バイパス手術後の心筋梗塞再発率は、術後5年で3%以下ともいわれていますが、手術した箇所とは別の冠動脈に狭窄や閉塞が起こるケースもあります。患者の年齢によっても判断が異なります。確率はあくまでも確率ですので、再発のリスクがゼロになるということはありません。

バイパスとして利用した血管(グラフト)がつまって閉塞を起こす確率は、術後10年間で20%前後といわれています。

定期検診で兆候を見逃さない

主治医から心臓超音波検査やCT検査、心電図などによる検診を年に1回は受けるように指示されるはずですので、検査で狭心症や心筋梗塞の兆候が出ていないか定期的にウォッチしていく必要があります。

特に就寝中の心臓発作や不整脈などはいつ起こるかわかりません。起きている時間であれば家族に気付いてもらえますが、寝ている間に発作が起きてしまうと対処が遅れて突然死につながりやすくなります。

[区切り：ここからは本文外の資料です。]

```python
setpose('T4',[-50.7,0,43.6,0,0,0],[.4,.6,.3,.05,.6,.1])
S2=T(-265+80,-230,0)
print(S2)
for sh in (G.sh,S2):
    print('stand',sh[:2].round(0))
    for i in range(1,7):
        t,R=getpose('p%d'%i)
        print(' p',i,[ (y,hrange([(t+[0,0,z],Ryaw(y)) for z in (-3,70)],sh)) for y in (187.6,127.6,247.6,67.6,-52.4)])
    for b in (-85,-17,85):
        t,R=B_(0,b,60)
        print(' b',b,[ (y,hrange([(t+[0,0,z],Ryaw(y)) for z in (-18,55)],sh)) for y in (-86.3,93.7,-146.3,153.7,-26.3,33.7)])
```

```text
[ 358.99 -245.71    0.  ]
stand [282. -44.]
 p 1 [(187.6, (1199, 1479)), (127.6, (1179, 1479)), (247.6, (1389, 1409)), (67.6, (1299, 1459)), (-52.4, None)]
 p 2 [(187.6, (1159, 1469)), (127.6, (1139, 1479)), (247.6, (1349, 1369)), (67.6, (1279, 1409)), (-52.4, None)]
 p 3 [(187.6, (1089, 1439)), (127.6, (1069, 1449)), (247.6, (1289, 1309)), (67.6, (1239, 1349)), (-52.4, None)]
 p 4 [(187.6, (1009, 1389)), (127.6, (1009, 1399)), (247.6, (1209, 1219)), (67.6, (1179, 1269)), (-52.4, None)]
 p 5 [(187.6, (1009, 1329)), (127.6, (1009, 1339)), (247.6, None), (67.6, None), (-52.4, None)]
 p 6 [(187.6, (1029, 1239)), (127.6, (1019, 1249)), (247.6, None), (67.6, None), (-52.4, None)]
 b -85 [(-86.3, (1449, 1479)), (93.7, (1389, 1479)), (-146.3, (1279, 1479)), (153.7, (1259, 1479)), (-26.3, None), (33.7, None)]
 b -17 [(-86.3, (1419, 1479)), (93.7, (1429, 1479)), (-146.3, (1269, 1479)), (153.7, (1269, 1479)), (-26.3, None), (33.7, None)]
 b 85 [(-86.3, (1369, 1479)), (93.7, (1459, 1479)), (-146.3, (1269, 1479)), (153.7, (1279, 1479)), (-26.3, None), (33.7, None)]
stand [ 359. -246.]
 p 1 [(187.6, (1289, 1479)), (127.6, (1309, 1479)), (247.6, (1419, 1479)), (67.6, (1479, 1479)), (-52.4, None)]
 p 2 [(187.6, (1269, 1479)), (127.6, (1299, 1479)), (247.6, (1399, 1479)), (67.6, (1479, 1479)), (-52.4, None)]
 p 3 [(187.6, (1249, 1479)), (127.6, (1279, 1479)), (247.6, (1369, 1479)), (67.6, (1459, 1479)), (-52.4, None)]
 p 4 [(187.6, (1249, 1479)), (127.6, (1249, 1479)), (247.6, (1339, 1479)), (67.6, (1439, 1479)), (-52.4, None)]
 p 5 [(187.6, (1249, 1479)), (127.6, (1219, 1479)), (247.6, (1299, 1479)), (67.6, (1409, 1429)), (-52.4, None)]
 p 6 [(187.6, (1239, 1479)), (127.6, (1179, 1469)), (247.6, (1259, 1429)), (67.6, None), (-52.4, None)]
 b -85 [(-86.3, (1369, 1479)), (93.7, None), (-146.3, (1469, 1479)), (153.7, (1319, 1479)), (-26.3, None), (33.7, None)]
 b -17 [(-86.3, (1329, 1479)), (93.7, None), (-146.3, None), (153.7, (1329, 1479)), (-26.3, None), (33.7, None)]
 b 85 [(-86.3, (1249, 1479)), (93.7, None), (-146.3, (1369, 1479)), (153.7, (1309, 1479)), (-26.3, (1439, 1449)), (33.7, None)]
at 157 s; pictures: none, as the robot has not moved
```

この心臓発作の原因でもある血管のけいれん、異常収縮については下記ページで詳しく解説しています。

【特集】就寝中に起こる血管の異常収縮が心筋梗塞再発のリスクを上げる!?>>

また再発の不安や動悸、息切れ、息苦しさなどの不安がぬぐえない、いつまた心臓発作を起こすかわからないといった人が再発予防のためにどのような対策をしているか、下記サイトでも紹介されています。

動悸や片頭痛、めまいなどの不安を解消した人の声をコチラでチェック>>

どうすれば心筋梗塞や狭心症の再発率は下がるのか

軽い狭心症などと診断されると、まず医師から食習慣の見直し、軽度の運動など生活習慣を大幅に見直すように指示が出ると思います。投薬による治療を続けながら、再発のリスクを遠ざけるためには、生活習慣病の予防につながる対策を講じる必要があるからです。危険因子を取り除かなければ、再発リスクを下げることはできません。

高血圧、糖尿病、脂質異常症、肥満、過度な飲酒、すべての生活習慣病の原因でもあるバランスを欠いた食生活。そしてもっとも危険な因子である喫煙。これらはすべて、狭心症や心筋梗塞の原因であり、再発の危険因子。特にたばこを吸う人は吸わない人の2~3倍、発症率も死亡率も高いとされています。2年間禁煙するだけでも心筋梗塞の発症リスクが下がるそうですから、禁煙外来に通ってでもたばこは止めるべきでしょう。

心臓に大量の血液を送り込むパイプである冠動脈の壁がプラークの破碇などでなくなってしまう閉塞。冠動脈が閉塞したことにより、心筋が壊死してしまう梗塞。血管が一時的に異常に収縮する攣縮(れんしゅく)性の狭心症などで閉塞が起こっても、回復する見込みは十分にあります。ただ、梗塞を起こしてしまったらもとに戻すことはできませんので、一次予防(狭心症や心筋梗塞などの虚血性心疾患にかからないようにする)および二次予防(再発させないようにする)をしっかり実践していくしかないのです。

生活習慣との合併症によるリスクについて、「心筋梗塞二次予防に関するガイドライン」(2011年改訂版/日本循環器学会、日本冠疾患学会など12学会合同研究班)にいくつか明記されていたのでここでご紹介しておきます。生活習慣病が疑われると以下のように心筋梗塞のリスクが高まります。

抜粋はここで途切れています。